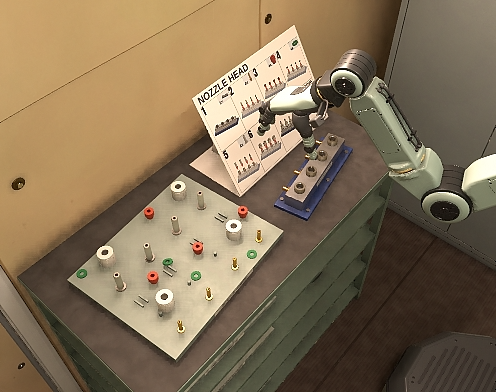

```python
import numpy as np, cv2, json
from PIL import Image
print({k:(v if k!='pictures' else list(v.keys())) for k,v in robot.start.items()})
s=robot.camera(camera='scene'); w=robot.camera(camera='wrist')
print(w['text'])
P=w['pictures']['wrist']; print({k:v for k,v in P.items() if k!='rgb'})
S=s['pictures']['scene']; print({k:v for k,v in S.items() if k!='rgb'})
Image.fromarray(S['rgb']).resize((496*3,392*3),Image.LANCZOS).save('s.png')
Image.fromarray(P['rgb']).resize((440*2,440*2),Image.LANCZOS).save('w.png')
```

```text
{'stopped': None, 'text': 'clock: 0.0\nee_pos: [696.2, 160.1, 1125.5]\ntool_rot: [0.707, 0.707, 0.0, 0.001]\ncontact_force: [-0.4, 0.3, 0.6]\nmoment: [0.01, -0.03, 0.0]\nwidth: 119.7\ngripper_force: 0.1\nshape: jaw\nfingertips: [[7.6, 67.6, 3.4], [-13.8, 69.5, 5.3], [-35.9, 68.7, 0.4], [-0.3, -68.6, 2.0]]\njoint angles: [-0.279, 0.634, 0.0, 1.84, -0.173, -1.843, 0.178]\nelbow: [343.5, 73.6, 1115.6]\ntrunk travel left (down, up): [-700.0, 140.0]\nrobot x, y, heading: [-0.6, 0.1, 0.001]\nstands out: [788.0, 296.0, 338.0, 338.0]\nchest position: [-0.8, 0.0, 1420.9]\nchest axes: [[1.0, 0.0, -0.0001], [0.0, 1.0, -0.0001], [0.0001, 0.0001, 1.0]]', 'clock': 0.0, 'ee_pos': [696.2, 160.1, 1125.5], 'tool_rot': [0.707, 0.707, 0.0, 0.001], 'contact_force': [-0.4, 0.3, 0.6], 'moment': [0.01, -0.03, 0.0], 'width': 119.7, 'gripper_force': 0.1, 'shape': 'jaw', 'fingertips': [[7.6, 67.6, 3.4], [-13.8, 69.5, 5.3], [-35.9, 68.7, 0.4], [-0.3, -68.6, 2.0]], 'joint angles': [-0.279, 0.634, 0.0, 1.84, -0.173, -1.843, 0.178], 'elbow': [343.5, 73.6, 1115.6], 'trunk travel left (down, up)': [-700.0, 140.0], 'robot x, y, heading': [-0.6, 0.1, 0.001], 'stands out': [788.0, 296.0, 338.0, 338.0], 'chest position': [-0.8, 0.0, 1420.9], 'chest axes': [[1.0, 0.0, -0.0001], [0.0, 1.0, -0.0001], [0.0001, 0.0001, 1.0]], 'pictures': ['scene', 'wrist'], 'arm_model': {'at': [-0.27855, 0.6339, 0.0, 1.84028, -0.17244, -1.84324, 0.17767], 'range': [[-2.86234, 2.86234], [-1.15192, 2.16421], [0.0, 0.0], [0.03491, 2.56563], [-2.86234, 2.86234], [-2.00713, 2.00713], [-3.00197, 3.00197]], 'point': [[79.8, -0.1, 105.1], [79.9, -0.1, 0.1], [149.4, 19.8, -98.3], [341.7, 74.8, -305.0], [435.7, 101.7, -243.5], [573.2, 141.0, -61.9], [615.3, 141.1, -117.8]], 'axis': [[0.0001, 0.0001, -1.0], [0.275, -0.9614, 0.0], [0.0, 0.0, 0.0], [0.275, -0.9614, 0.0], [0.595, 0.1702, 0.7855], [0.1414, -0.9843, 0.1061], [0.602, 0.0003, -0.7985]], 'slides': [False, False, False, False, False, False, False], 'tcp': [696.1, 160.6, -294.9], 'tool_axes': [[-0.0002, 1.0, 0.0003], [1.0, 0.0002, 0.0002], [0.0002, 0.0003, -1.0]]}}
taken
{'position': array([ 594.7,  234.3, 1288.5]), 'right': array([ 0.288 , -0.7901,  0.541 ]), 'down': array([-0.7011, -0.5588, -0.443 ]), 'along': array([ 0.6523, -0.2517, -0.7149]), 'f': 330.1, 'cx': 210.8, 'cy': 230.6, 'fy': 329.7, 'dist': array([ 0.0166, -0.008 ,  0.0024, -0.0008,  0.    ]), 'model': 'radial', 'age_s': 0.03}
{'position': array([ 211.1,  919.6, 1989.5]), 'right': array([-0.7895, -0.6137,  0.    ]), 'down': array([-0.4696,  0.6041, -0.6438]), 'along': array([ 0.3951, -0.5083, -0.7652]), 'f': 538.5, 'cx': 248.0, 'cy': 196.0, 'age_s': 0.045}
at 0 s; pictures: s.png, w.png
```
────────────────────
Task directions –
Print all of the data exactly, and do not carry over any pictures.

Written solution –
```python
import numpy as np, cv2, json
from PIL import Image
print({k:(v if k!='pictures' else list(v.keys())) for k,v in robot.start.items()})
s=robot.camera(camera='scene'); w=robot.camera(camera='wrist')
print(w['text'])
P=w['pictures']['wrist']; print({k:v for k,v in P.items() if k!='rgb'})
S=s['pictures']['scene']; print({k:v for k,v in S.items() if k!='rgb'})
Image.fromarray(S['rgb']).resize((496*3,392*3),Image.LANCZOS).save('s.png')
Image.fromarray(P['rgb']).resize((440*2,440*2),Image.LANCZOS).save('w.png')
```

```text
{'stopped': None, 'text': 'clock: 0.0\nee_pos: [696.2, 160.1, 1125.5]\ntool_rot: [0.707, 0.707, 0.0, 0.001]\ncontact_force: [-0.4, 0.3, 0.6]\nmoment: [0.01, -0.03, 0.0]\nwidth: 119.7\ngripper_force: 0.1\nshape: jaw\nfingertips: [[7.6, 67.6, 3.4], [-13.8, 69.5, 5.3], [-35.9, 68.7, 0.4], [-0.3, -68.6, 2.0]]\njoint angles: [-0.279, 0.634, 0.0, 1.84, -0.173, -1.843, 0.178]\nelbow: [343.5, 73.6, 1115.6]\ntrunk travel left (down, up): [-700.0, 140.0]\nrobot x, y, heading: [-0.6, 0.1, 0.001]\nstands out: [788.0, 296.0, 338.0, 338.0]\nchest position: [-0.8, 0.0, 1420.9]\nchest axes: [[1.0, 0.0, -0.0001], [0.0, 1.0, -0.0001], [0.0001, 0.0001, 1.0]]', 'clock': 0.0, 'ee_pos': [696.2, 160.1, 1125.5], 'tool_rot': [0.707, 0.707, 0.0, 0.001], 'contact_force': [-0.4, 0.3, 0.6], 'moment': [0.01, -0.03, 0.0], 'width': 119.7, 'gripper_force': 0.1, 'shape': 'jaw', 'fingertips': [[7.6, 67.6, 3.4], [-13.8, 69.5, 5.3], [-35.9, 68.7, 0.4], [-0.3, -68.6, 2.0]], 'joint angles': [-0.279, 0.634, 0.0, 1.84, -0.173, -1.843, 0.178], 'elbow': [343.5, 73.6, 1115.6], 'trunk travel left (down, up)': [-700.0, 140.0], 'robot x, y, heading': [-0.6, 0.1, 0.001], 'stands out': [788.0, 296.0, 338.0, 338.0], 'chest position': [-0.8, 0.0, 1420.9], 'chest axes': [[1.0, 0.0, -0.0001], [0.0, 1.0, -0.0001], [0.0001, 0.0001, 1.0]], 'pictures': ['scene', 'wrist'], 'arm_model': {'at': [-0.27855, 0.6339, 0.0, 1.84028, -0.17244, -1.84324, 0.17767], 'range': [[-2.86234, 2.86234], [-1.15192, 2.16421], [0.0, 0.0], [0.03491, 2.56563], [-2.86234, 2.86234], [-2.00713, 2.00713], [-3.00197, 3.00197]], 'point': [[79.8, -0.1, 105.1], [79.9, -0.1, 0.1], [149.4, 19.8, -98.3], [341.7, 74.8, -305.0], [435.7, 101.7, -243.5], [573.2, 141.0, -61.9], [615.3, 141.1, -117.8]], 'axis': [[0.0001, 0.0001, -1.0], [0.275, -0.9614, 0.0], [0.0, 0.0, 0.0], [0.275, -0.9614, 0.0], [0.595, 0.1702, 0.7855], [0.1414, -0.9843, 0.1061], [0.602, 0.0003, -0.7985]], 'slides': [False, False, False, False, False, False, False], 'tcp': [696.1, 160.6, -294.9], 'tool_axes': [[-0.0002, 1.0, 0.0003], [1.0, 0.0002, 0.0002], [0.0002, 0.0003, -1.0]]}}
taken
{'position': array([ 594.7,  234.3, 1288.5]), 'right': array([ 0.288 , -0.7901,  0.541 ]), 'down': array([-0.7011, -0.5588, -0.443 ]), 'along': array([ 0.6523, -0.2517, -0.7149]), 'f': 330.1, 'cx': 210.8, 'cy': 230.6, 'fy': 329.7, 'dist': array([ 0.0166, -0.008 ,  0.0024, -0.0008,  0.    ]), 'model': 'radial', 'age_s': 0.03}
{'position': array([ 211.1,  919.6, 1989.5]), 'right': array([-0.7895, -0.6137,  0.    ]), 'down': array([-0.4696,  0.6041, -0.6438]), 'along': array([ 0.3951, -0.5083, -0.7652]), 'f': 538.5, 'cx': 248.0, 'cy': 196.0, 'age_s': 0.045}
at 0 s; pictures: s.png, w.png
```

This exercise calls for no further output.